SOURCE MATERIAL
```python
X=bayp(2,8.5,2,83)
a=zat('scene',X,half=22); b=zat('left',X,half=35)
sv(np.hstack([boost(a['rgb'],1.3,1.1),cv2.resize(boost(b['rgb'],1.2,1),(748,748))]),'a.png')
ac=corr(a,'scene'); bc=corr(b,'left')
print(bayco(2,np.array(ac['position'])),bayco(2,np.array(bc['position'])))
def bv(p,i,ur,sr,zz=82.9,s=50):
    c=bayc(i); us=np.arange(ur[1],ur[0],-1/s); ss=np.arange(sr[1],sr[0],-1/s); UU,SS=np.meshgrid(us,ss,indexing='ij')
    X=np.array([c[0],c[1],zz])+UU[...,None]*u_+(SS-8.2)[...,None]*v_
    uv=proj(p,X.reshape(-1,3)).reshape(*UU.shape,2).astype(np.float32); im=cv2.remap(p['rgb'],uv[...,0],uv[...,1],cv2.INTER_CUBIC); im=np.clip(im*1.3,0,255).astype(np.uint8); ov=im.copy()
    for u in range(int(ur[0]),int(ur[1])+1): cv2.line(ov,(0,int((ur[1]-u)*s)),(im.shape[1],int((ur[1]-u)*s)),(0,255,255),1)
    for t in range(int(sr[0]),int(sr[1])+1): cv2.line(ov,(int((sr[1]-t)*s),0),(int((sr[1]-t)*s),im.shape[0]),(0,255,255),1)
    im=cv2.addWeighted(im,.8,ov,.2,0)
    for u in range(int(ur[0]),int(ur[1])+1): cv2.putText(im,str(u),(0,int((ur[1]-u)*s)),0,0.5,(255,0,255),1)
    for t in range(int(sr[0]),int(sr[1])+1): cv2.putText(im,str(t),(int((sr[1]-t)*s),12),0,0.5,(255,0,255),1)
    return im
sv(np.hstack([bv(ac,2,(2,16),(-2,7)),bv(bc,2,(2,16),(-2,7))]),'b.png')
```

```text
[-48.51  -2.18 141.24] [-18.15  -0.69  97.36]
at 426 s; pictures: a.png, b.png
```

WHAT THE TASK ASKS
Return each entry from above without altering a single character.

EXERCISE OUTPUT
```python
X=bayp(2,8.5,2,83)
a=zat('scene',X,half=22); b=zat('left',X,half=35)
sv(np.hstack([boost(a['rgb'],1.3,1.1),cv2.resize(boost(b['rgb'],1.2,1),(748,748))]),'a.png')
ac=corr(a,'scene'); bc=corr(b,'left')
print(bayco(2,np.array(ac['position'])),bayco(2,np.array(bc['position'])))
def bv(p,i,ur,sr,zz=82.9,s=50):
    c=bayc(i); us=np.arange(ur[1],ur[0],-1/s); ss=np.arange(sr[1],sr[0],-1/s); UU,SS=np.meshgrid(us,ss,indexing='ij')
    X=np.array([c[0],c[1],zz])+UU[...,None]*u_+(SS-8.2)[...,None]*v_
    uv=proj(p,X.reshape(-1,3)).reshape(*UU.shape,2).astype(np.float32); im=cv2.remap(p['rgb'],uv[...,0],uv[...,1],cv2.INTER_CUBIC); im=np.clip(im*1.3,0,255).astype(np.uint8); ov=im.copy()
    for u in range(int(ur[0]),int(ur[1])+1): cv2.line(ov,(0,int((ur[1]-u)*s)),(im.shape[1],int((ur[1]-u)*s)),(0,255,255),1)
    for t in range(int(sr[0]),int(sr[1])+1): cv2.line(ov,(int((sr[1]-t)*s),0),(int((sr[1]-t)*s),im.shape[0]),(0,255,255),1)
    im=cv2.addWeighted(im,.8,ov,.2,0)
    for u in range(int(ur[0]),int(ur[1])+1): cv2.putText(im,str(u),(0,int((ur[1]-u)*s)),0,0.5,(255,0,255),1)
    for t in range(int(sr[0]),int(sr[1])+1): cv2.putText(im,str(t),(int((sr[1]-t)*s),12),0,0.5,(255,0,255),1)
    return im
sv(np.hstack([bv(ac,2,(2,16),(-2,7)),bv(bc,2,(2,16),(-2,7))]),'b.png')
```

```text
[-48.51  -2.18 141.24] [-18.15  -0.69  97.36]
at 426 s; pictures: a.png, b.png
```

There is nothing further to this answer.